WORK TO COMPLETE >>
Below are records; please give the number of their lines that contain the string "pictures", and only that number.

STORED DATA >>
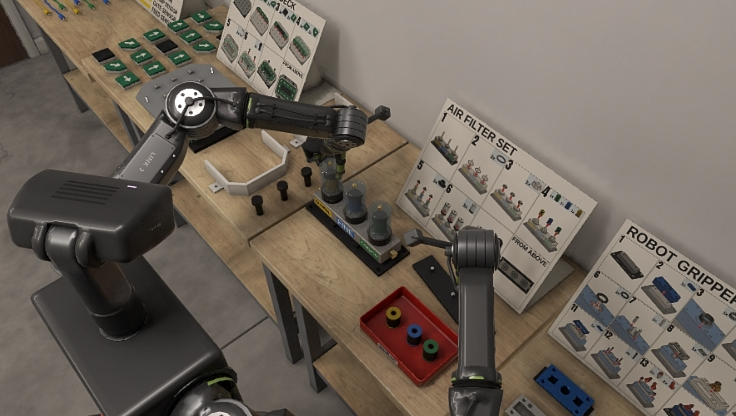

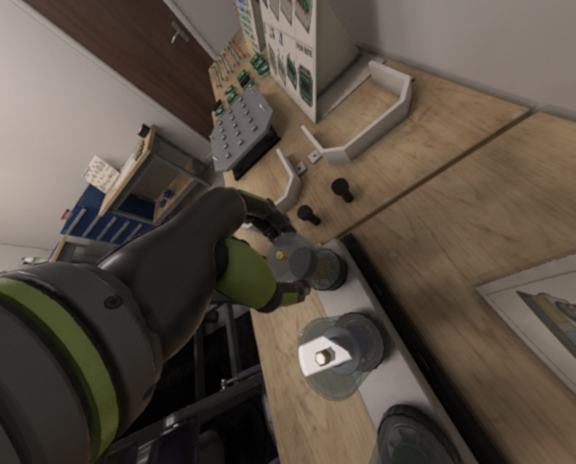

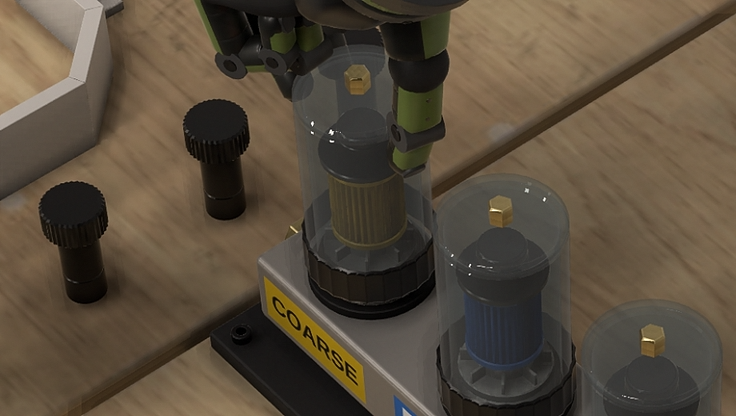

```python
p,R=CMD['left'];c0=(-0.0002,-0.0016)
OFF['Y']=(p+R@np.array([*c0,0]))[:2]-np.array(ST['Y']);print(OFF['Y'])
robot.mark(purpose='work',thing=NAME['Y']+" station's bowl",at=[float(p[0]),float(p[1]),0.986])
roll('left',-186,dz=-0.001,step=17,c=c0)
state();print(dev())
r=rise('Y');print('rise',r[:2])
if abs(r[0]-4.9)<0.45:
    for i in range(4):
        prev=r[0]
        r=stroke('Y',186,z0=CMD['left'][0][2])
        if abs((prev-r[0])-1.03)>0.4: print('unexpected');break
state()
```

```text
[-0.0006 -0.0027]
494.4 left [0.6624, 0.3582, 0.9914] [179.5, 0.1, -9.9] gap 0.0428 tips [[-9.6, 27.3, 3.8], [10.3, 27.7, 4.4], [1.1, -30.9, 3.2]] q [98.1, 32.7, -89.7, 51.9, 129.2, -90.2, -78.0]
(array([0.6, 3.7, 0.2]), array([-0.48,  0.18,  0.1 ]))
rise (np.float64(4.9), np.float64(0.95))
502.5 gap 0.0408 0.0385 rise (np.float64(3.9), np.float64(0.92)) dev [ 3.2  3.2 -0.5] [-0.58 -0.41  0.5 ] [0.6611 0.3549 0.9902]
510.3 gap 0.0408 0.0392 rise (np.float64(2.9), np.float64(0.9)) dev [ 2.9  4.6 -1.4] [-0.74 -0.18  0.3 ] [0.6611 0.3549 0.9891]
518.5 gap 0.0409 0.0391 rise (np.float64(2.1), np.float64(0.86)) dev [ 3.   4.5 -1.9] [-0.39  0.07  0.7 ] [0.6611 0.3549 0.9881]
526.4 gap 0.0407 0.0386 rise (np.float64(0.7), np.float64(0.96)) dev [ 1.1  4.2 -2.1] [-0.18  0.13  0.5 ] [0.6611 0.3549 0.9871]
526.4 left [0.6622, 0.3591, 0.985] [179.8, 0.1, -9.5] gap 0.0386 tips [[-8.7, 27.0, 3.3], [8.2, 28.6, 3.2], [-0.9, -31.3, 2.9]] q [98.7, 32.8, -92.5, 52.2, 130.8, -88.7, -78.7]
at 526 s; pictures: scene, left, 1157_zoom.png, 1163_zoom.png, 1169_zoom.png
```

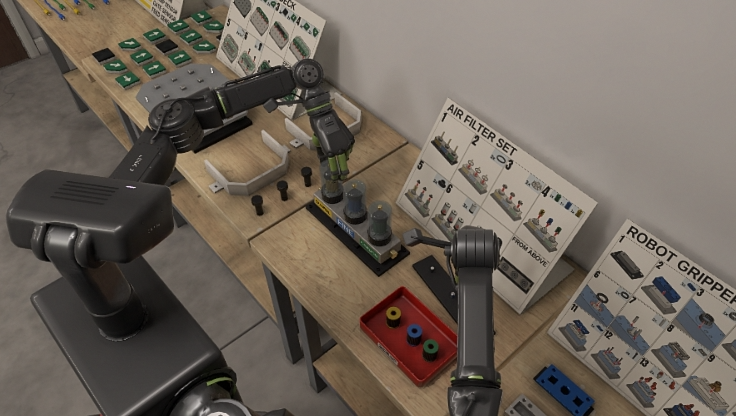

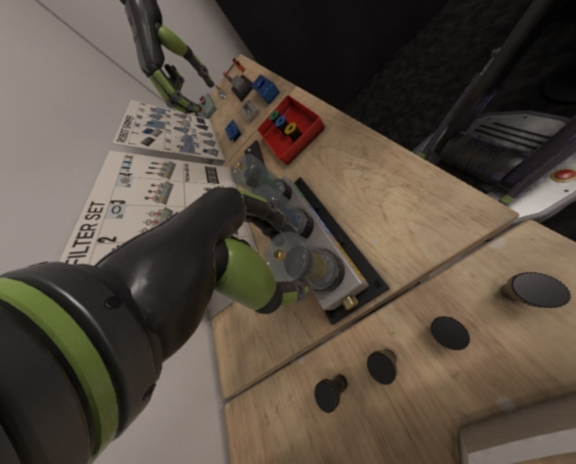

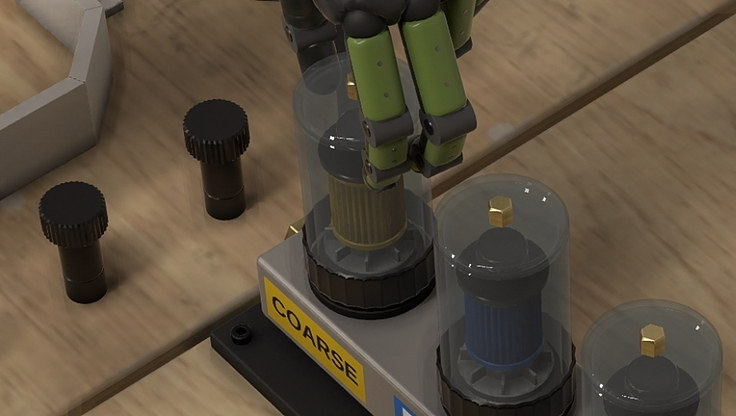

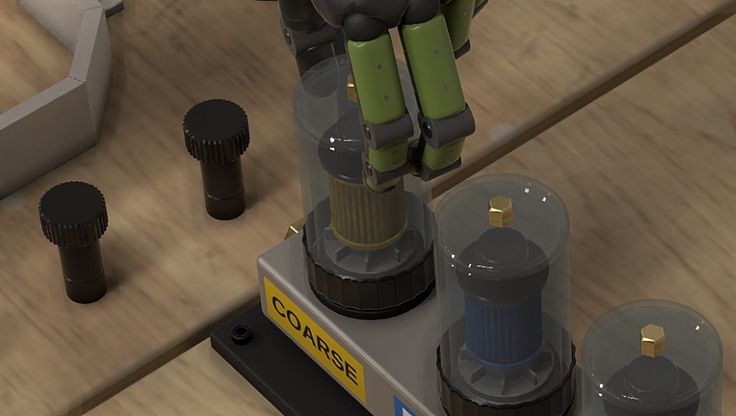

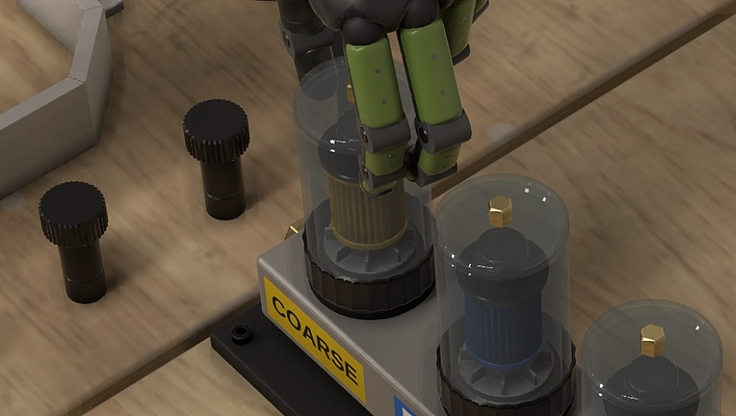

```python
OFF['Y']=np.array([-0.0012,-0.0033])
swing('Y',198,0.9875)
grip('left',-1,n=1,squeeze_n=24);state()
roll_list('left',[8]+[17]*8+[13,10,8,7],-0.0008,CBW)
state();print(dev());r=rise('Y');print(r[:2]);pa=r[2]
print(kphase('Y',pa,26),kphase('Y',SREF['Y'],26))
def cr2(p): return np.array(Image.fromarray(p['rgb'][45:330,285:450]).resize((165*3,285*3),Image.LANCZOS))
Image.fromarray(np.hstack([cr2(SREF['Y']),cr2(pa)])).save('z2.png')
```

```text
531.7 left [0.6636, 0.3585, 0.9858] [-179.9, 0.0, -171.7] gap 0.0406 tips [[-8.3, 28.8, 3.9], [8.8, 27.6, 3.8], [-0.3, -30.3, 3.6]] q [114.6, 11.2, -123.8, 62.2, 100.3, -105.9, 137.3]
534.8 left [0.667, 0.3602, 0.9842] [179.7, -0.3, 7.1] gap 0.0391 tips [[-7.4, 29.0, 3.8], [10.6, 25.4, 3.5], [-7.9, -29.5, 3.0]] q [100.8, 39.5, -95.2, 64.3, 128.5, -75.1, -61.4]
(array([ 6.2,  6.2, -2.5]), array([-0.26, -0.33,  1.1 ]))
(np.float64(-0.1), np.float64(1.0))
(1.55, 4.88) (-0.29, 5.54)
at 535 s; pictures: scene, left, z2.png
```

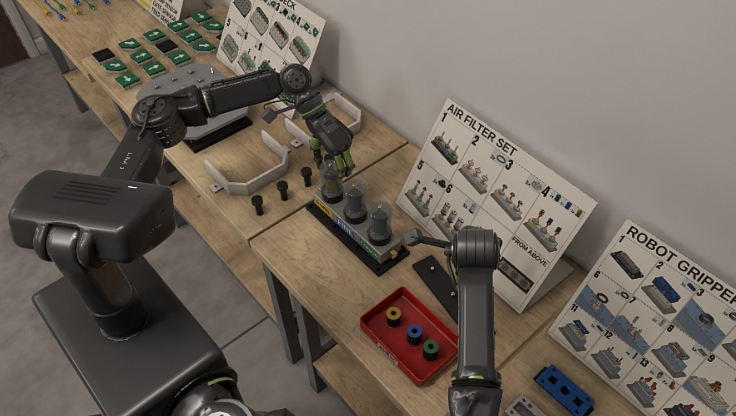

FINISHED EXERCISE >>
2